Потом лег и припал лицом к подушке. «Прощай, Ольга, будь счастлива», — заключил он.
— Захар! — крикнул он утром.
— Если от Ильинских придет человек за мной, скажи, что меня дома нет, в город уехал.
— Слушаю.
«Да… нет, я лучше напишу к ней, — сказал он сам себе, — а то дико покажется ей, что я вдруг пропал. Объяснение необходимо».
Он сел к столу и начал писать быстро, с жаром, с лихорадочной поспешностью, не так, как в начале мая писал к домовому хозяину. Ни разу не произошло близкой и неприятной встречи двух которых и двух что.
«Вам странно, Ольга Сергеевна (писал он), вместо меня самого получить это письмо, когда мы так часто видимся. Прочитайте до конца, и вы увидите, что мне иначе поступить нельзя. Надо было бы начать с этого письма: тогда мы оба избавились бы многих упреков совести впереди; но и теперь не поздно. Мы полюбили друг друга так внезапно, так быстро, как будто оба вдруг сделались больны, и это мне мешало очнуться ранее. Притом, глядя на вас, слушая вас по целым часам, кто бы добровольно захотел принимать на себя тяжелую обязанность отрезвляться от очарования? Где напасешься на каждый миг оглядки и силы воли, чтоб остановиться у всякой покатости и не увлечься по ее склону? И я всякий день думал: „Дальше не увлекусь, я остановлюсь: от меня зависит“ — и увлекся, и теперь настает борьба, в которой требую вашей помощи.
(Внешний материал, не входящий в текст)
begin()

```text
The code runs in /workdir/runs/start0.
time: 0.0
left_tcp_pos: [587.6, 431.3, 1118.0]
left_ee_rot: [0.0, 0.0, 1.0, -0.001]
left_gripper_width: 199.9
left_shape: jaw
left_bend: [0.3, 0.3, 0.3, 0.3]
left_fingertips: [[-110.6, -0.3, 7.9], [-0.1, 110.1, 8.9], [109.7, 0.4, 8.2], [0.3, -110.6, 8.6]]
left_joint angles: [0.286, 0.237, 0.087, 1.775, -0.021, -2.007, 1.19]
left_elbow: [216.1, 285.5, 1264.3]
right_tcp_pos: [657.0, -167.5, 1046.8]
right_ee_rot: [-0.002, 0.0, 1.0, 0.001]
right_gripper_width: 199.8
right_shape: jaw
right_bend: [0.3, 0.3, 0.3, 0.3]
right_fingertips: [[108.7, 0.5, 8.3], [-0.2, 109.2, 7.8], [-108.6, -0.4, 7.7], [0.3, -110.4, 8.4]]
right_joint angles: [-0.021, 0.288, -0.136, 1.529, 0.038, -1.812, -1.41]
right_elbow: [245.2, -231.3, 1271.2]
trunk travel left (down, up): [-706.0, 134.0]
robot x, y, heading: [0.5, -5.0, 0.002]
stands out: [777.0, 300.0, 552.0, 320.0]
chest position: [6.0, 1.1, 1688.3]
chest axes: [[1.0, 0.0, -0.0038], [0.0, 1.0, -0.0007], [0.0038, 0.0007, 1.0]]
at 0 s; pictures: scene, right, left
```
Я только сегодня, в эту ночь, понял, как быстро скользят ноги мои: вчера только удалось мне заглянуть поглубже в пропасть, куда я падаю, и я решился остановиться.
Я говорю только о себе — не из эгоизма, а потому, что, когда я буду лежать на дне этой пропасти, вы все будете, как чистый ангел, летать высоко, и не знаю, захотите ли бросить в нее взгляд. Послушайте, без всяких намеков, скажу прямо и просто: вы меня не любите и не можете любить. Послушайтесь моей опытности и поверьте безусловно. Ведь мое сердце начало биться давно: положим, билось фальшиво, невпопад, но это самое научило меня различать его правильное биение от случайного. Вам нельзя, а мне можно и должно знать, где истина, где заблуждение, и на мне лежит обязанность предостеречь того, кто еще не успел узнать этого. И вот я предостерегаю вас: вы в заблуждении, оглянитесь!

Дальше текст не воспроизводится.